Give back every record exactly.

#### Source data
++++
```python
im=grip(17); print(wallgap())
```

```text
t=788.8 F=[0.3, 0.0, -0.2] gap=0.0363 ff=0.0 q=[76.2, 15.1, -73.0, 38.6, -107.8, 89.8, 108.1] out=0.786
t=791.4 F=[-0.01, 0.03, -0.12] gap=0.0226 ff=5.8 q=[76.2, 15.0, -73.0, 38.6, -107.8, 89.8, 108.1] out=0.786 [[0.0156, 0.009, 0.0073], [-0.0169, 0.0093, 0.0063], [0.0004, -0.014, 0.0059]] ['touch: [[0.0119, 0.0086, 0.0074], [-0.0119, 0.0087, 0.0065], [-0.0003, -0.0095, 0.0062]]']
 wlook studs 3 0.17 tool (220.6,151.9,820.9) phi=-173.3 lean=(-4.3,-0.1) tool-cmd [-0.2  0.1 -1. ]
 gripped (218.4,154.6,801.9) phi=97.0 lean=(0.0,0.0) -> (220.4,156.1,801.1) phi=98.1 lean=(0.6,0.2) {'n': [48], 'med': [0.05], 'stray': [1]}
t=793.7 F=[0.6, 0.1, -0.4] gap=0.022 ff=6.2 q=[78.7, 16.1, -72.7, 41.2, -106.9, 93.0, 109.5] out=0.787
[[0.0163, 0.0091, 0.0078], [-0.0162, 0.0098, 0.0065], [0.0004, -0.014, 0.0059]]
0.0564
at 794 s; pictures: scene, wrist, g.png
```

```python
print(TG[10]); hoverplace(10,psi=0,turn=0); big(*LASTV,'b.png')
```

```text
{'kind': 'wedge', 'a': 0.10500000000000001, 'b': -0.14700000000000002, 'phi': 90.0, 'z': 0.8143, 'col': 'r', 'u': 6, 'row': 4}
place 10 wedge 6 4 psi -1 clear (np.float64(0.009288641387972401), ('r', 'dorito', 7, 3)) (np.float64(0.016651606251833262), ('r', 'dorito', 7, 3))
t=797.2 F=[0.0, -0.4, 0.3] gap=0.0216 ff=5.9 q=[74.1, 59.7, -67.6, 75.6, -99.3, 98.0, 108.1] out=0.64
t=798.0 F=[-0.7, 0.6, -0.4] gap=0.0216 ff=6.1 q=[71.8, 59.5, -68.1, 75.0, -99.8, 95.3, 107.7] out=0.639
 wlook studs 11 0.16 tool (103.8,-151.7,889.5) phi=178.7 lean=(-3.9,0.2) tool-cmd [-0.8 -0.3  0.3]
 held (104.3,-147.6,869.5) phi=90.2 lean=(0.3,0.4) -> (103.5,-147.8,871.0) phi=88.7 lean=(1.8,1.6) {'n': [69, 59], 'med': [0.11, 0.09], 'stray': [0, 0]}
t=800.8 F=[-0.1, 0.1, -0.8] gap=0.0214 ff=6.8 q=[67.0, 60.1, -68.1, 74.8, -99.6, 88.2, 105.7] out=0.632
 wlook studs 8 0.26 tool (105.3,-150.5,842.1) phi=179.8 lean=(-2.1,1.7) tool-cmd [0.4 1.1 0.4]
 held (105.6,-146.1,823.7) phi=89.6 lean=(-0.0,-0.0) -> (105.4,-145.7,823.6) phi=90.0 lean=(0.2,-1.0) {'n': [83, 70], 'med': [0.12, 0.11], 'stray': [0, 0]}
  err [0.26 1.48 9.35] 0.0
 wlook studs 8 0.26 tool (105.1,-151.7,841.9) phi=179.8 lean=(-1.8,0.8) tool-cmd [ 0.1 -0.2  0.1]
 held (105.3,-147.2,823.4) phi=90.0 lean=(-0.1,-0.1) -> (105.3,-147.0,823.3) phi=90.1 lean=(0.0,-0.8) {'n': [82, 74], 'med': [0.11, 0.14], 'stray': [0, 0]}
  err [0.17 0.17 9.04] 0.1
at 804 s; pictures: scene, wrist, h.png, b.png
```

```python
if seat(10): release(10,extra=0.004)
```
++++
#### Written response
```python
im=grip(17); print(wallgap())
```

```text
t=788.8 F=[0.3, 0.0, -0.2] gap=0.0363 ff=0.0 q=[76.2, 15.1, -73.0, 38.6, -107.8, 89.8, 108.1] out=0.786
t=791.4 F=[-0.01, 0.03, -0.12] gap=0.0226 ff=5.8 q=[76.2, 15.0, -73.0, 38.6, -107.8, 89.8, 108.1] out=0.786 [[0.0156, 0.009, 0.0073], [-0.0169, 0.0093, 0.0063], [0.0004, -0.014, 0.0059]] ['touch: [[0.0119, 0.0086, 0.0074], [-0.0119, 0.0087, 0.0065], [-0.0003, -0.0095, 0.0062]]']
 wlook studs 3 0.17 tool (220.6,151.9,820.9) phi=-173.3 lean=(-4.3,-0.1) tool-cmd [-0.2  0.1 -1. ]
 gripped (218.4,154.6,801.9) phi=97.0 lean=(0.0,0.0) -> (220.4,156.1,801.1) phi=98.1 lean=(0.6,0.2) {'n': [48], 'med': [0.05], 'stray': [1]}
t=793.7 F=[0.6, 0.1, -0.4] gap=0.022 ff=6.2 q=[78.7, 16.1, -72.7, 41.2, -106.9, 93.0, 109.5] out=0.787
[[0.0163, 0.0091, 0.0078], [-0.0162, 0.0098, 0.0065], [0.0004, -0.014, 0.0059]]
0.0564
at 794 s; pictures: scene, wrist, g.png
```

```python
print(TG[10]); hoverplace(10,psi=0,turn=0); big(*LASTV,'b.png')
```

```text
{'kind': 'wedge', 'a': 0.10500000000000001, 'b': -0.14700000000000002, 'phi': 90.0, 'z': 0.8143, 'col': 'r', 'u': 6, 'row': 4}
place 10 wedge 6 4 psi -1 clear (np.float64(0.009288641387972401), ('r', 'dorito', 7, 3)) (np.float64(0.016651606251833262), ('r', 'dorito', 7, 3))
t=797.2 F=[0.0, -0.4, 0.3] gap=0.0216 ff=5.9 q=[74.1, 59.7, -67.6, 75.6, -99.3, 98.0, 108.1] out=0.64
t=798.0 F=[-0.7, 0.6, -0.4] gap=0.0216 ff=6.1 q=[71.8, 59.5, -68.1, 75.0, -99.8, 95.3, 107.7] out=0.639
 wlook studs 11 0.16 tool (103.8,-151.7,889.5) phi=178.7 lean=(-3.9,0.2) tool-cmd [-0.8 -0.3  0.3]
 held (104.3,-147.6,869.5) phi=90.2 lean=(0.3,0.4) -> (103.5,-147.8,871.0) phi=88.7 lean=(1.8,1.6) {'n': [69, 59], 'med': [0.11, 0.09], 'stray': [0, 0]}
t=800.8 F=[-0.1, 0.1, -0.8] gap=0.0214 ff=6.8 q=[67.0, 60.1, -68.1, 74.8, -99.6, 88.2, 105.7] out=0.632
 wlook studs 8 0.26 tool (105.3,-150.5,842.1) phi=179.8 lean=(-2.1,1.7) tool-cmd [0.4 1.1 0.4]
 held (105.6,-146.1,823.7) phi=89.6 lean=(-0.0,-0.0) -> (105.4,-145.7,823.6) phi=90.0 lean=(0.2,-1.0) {'n': [83, 70], 'med': [0.12, 0.11], 'stray': [0, 0]}
  err [0.26 1.48 9.35] 0.0
 wlook studs 8 0.26 tool (105.1,-151.7,841.9) phi=179.8 lean=(-1.8,0.8) tool-cmd [ 0.1 -0.2  0.1]
 held (105.3,-147.2,823.4) phi=90.0 lean=(-0.1,-0.1) -> (105.3,-147.0,823.3) phi=90.1 lean=(0.0,-0.8) {'n': [82, 74], 'med': [0.11, 0.14], 'stray': [0, 0]}
  err [0.17 0.17 9.04] 0.1
at 804 s; pictures: scene, wrist, h.png, b.png
```

```python
if seat(10): release(10,extra=0.004)
```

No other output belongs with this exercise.